「あーあー聞こえますかー」
「聞こえまーす」
「……なにやってるんだ?」
「人の言葉の発声練習」
「? 人の言葉じゃないとどうなるんだ?」
「グルゥガルラァ」
「……分からん」
「そりゃ言語じゃないしね。それにしても便利だねぇ。このチョーカー」
首にかけられている赤黒い玉の修飾が付いたチョーカーを指しながらそう言う。
そのチョーカーはハジメが作った物であり【言語理解】が付与されている。
渡された時に初命が「今までの努力は一体何だったんだ……」と膝をついたのは別の話。
「ねーねー、パーツはどのくらい出来た?」
「やっと一割と言った所か」
「まあ、遠距離武器には今のところなっているから十分何だけどね──
「……ハジメの家族……流石」
一緒に肩を組ながら手を天上に突き上げる。
「だが、こんなにパーツ増やして良いのか?」
「大丈夫、大丈夫。私の神代魔法使ったし」
「……俺達の持っていない神代魔法……しかも自力での獲得」
「まあ、生まれ方が特殊だからね」
私の神代魔法──【変成魔法】はかなり特殊な獲得をした。
ついでに私の生まれ方を最初っから説明しよう。
死んだ→小熊の死体→憑依→迷宮で成長→進化
と言った具合だ。
まず、小熊に憑依すると言っても憑依する肉体が弱すぎる。
しかし、魂と言うあやふやな存在だったからなのか? 周りにある魔力をかき集め新たな魔物として【変成魔法】により生まれ変わらせられたのだ。
そして、第一段階(思考がしっかりしていない状態)に憑依し私は生まれた。
でも第一段階だったからか記憶や知識の定着がうまく行かずハジメ兄と会った時は家族だと認識出来なかっただよね。

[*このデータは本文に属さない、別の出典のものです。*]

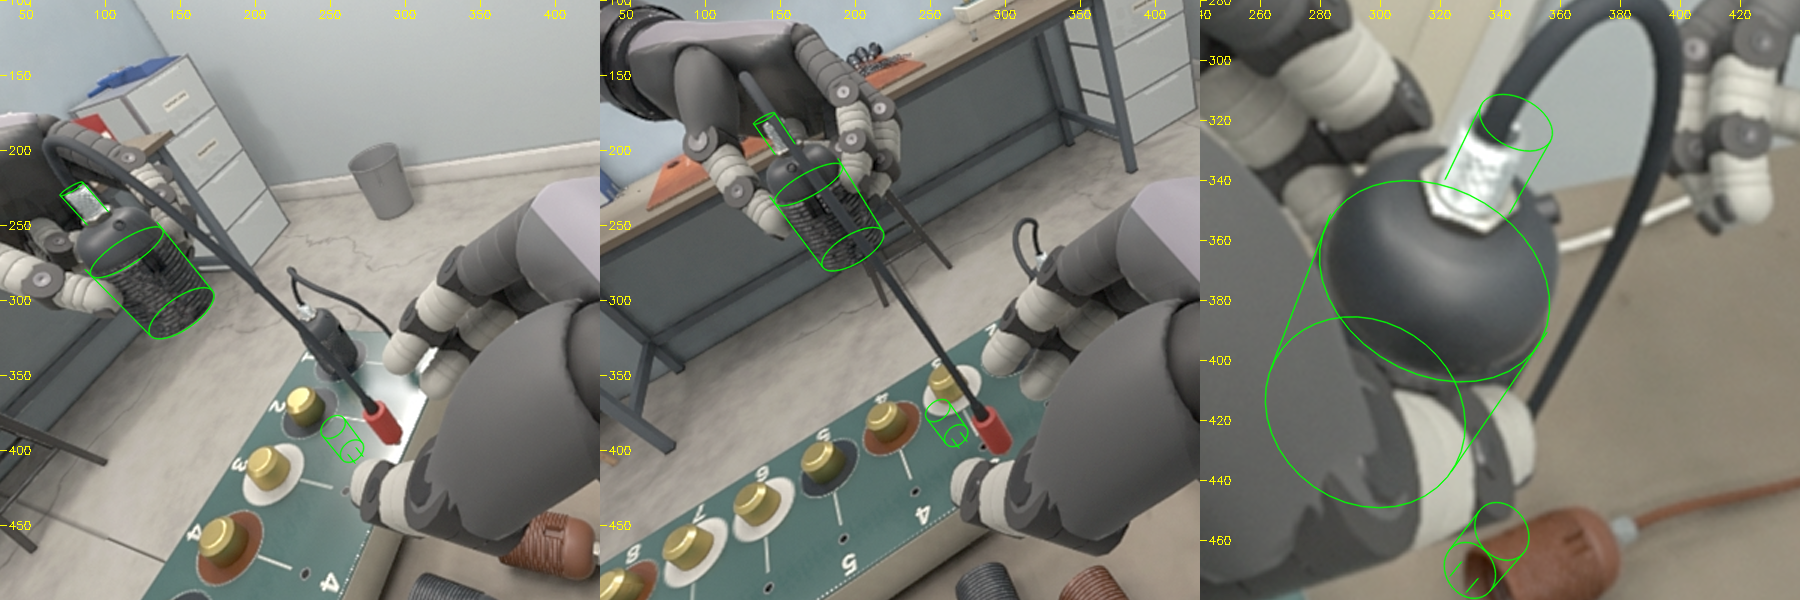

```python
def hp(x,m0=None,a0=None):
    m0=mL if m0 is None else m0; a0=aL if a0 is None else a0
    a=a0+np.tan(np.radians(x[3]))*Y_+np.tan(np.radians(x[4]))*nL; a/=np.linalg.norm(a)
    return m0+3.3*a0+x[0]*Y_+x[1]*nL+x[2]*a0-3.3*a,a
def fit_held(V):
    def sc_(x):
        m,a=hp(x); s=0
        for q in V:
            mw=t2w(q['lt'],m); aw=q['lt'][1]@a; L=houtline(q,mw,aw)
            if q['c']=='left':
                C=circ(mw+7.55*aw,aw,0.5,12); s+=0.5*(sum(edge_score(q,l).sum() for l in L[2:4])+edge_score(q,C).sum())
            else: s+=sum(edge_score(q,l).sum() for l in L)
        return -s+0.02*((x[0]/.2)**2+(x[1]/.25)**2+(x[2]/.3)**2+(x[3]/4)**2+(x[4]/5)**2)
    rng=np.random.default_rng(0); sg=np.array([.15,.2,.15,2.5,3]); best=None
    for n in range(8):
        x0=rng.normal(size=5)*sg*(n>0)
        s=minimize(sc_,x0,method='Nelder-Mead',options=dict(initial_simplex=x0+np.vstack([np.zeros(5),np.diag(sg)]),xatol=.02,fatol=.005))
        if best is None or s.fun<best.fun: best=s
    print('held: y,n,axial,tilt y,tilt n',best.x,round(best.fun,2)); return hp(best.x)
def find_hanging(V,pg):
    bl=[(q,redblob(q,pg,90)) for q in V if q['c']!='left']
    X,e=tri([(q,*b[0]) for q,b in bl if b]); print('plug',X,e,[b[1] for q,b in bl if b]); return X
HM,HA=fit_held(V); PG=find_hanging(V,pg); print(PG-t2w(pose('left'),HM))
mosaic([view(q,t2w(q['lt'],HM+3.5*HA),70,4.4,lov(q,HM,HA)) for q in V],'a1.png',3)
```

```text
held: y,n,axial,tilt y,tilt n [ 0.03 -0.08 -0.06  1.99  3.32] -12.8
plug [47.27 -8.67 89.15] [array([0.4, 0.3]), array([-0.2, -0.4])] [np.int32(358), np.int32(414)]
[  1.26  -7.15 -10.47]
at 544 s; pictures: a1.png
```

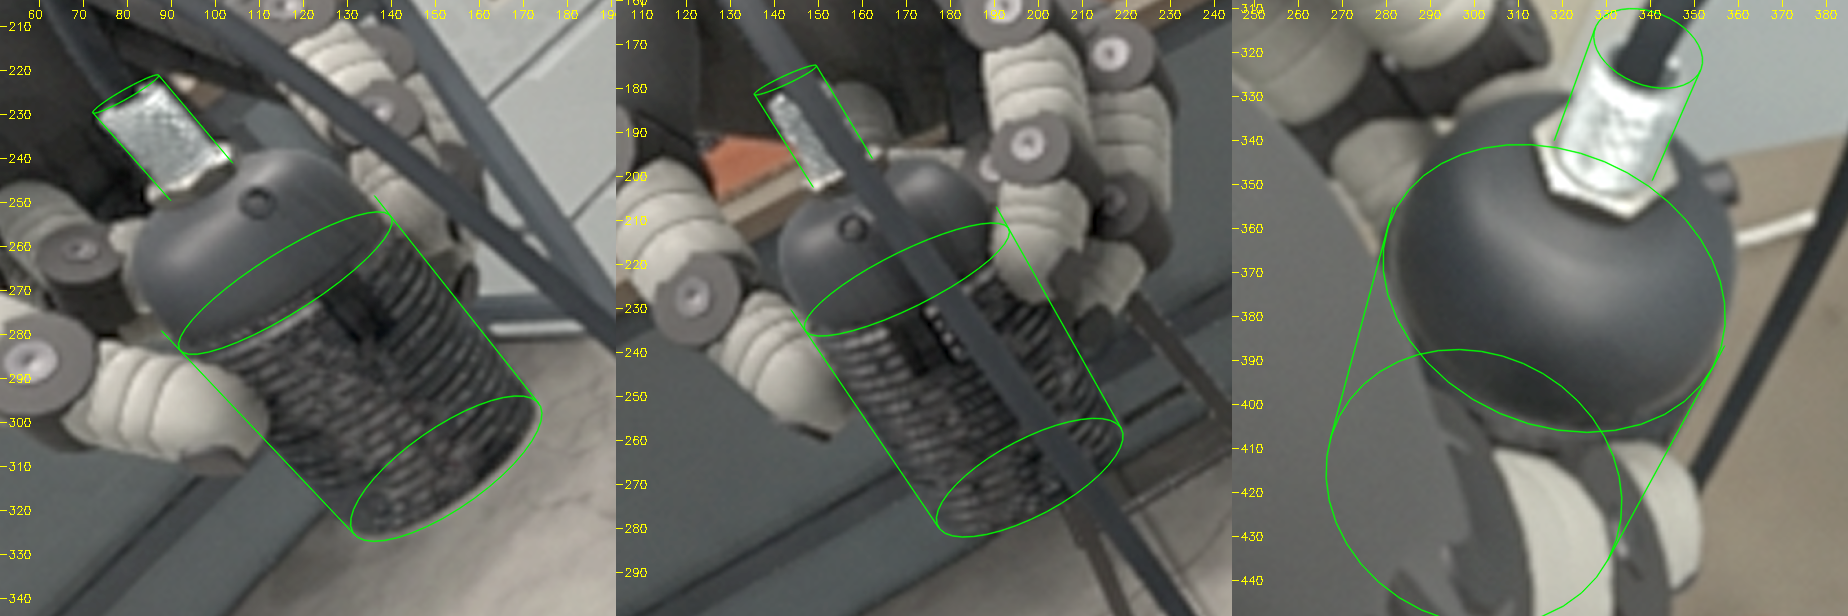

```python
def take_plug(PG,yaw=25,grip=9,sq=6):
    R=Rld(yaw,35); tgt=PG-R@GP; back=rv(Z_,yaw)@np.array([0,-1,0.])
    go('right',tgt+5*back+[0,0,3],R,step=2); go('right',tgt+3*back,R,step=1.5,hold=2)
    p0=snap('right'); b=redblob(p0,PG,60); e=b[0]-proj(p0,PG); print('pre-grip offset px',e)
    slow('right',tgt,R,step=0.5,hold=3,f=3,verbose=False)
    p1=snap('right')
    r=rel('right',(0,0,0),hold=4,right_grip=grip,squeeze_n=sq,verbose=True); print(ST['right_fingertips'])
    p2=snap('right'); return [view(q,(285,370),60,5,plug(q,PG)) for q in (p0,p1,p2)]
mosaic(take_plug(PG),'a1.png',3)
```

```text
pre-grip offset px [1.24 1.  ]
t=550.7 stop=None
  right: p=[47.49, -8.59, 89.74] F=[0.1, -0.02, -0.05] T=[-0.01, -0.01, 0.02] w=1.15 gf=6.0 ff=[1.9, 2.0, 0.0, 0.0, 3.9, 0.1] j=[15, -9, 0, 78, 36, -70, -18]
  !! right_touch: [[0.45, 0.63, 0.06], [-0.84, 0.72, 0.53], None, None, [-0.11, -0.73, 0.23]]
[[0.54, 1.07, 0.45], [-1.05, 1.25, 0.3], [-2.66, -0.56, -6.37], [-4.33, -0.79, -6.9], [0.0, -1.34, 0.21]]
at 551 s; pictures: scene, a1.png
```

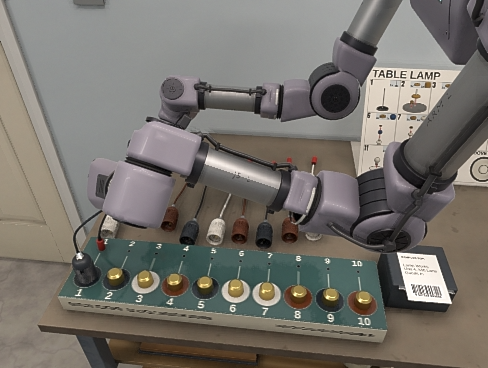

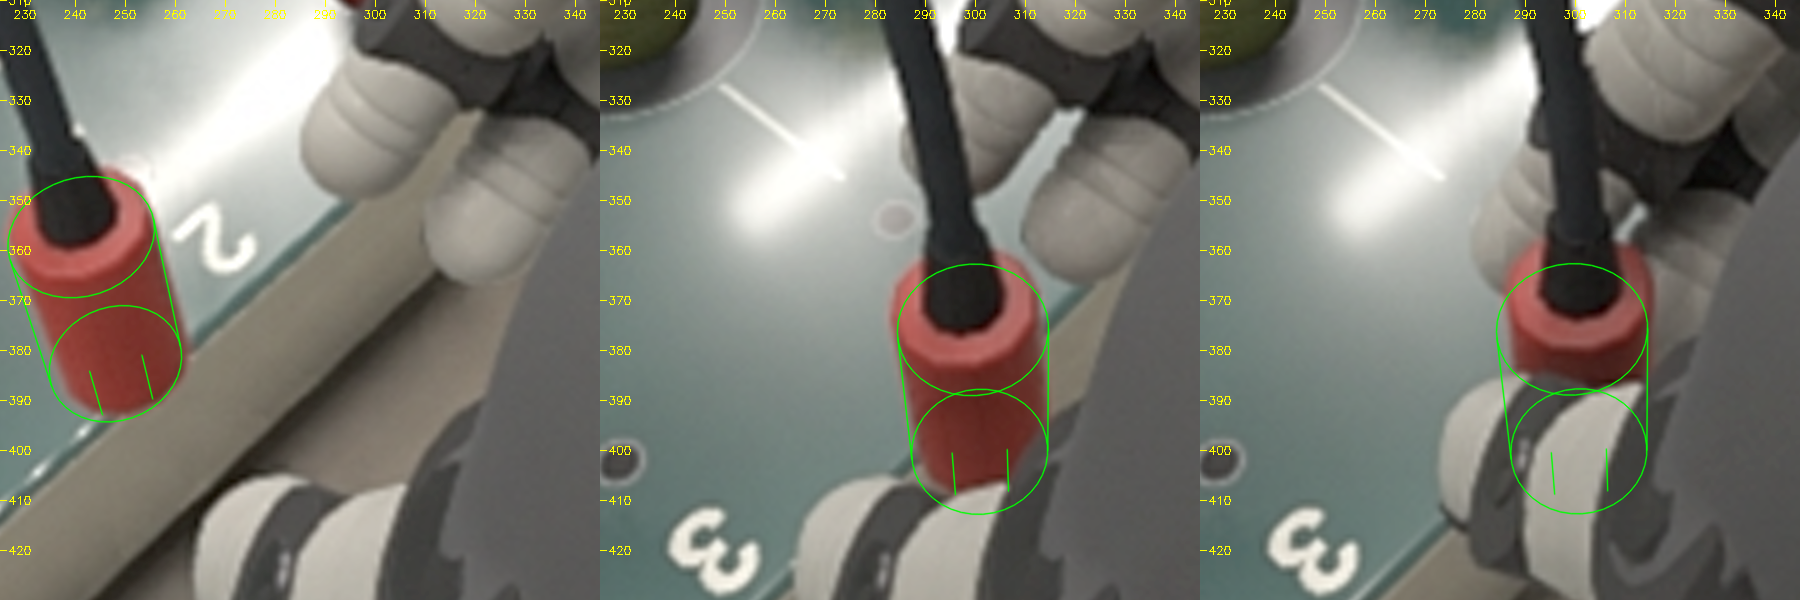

第二段階(思考がしっかりしている状態)になったのは生まれた階層で一番になった時かな?
この頃には大体の記憶や知識は獲得していたけど、死んだと言うのを認められなかったのか一部の記憶が無意識に封印していたらしい。
その後も何度も【変成魔法】による肉体の強化をしているから
今は20回程の強化かな?
呪いの強化もあるからかなりの肉体が完成している。
魔物の肉を食えば更に強化出来るからまだまだ成長出来るけどね。
さて、私の新たな武器は──チョーカーと腕輪とアンクレットだ。
ゴーレムの玉を【血力操作】の派生【血流操作】により完全支配し五つに分けてそれぞれのアクセサリーに付けてある。
ただのアクセサリーではない。
【影魔法】で【異空間】よりパーツを取り出し【血流操作】で合体させ様々な武器に変形するロマン武器だ。
ちゃんと武器としても優秀だよ?
今はパーツが少なくて2丁拳銃と刀にしか変形出来ないけどね。
「次は何を作る?」
「そうだな。とりあえずお前のパワーに耐えられる籠手を作ることが優先だな」
そんな話をしながら夜は明けていった。
【シャルル】
形状:赤黒い玉(ゴーレムの核)の付いたチョーカーと腕輪とアンクレット
説明:ゴーレムの核を使い【血流操作】により強化したもの
【変成魔法】により人口知能を持っている。
(ヒュドラの心臓を使い)
肉体の一部の如く血が内部で流れている。
【影魔法】で【異空間】からパーツを取り出し【血流操作】により組み上げ様々な武器に変化する。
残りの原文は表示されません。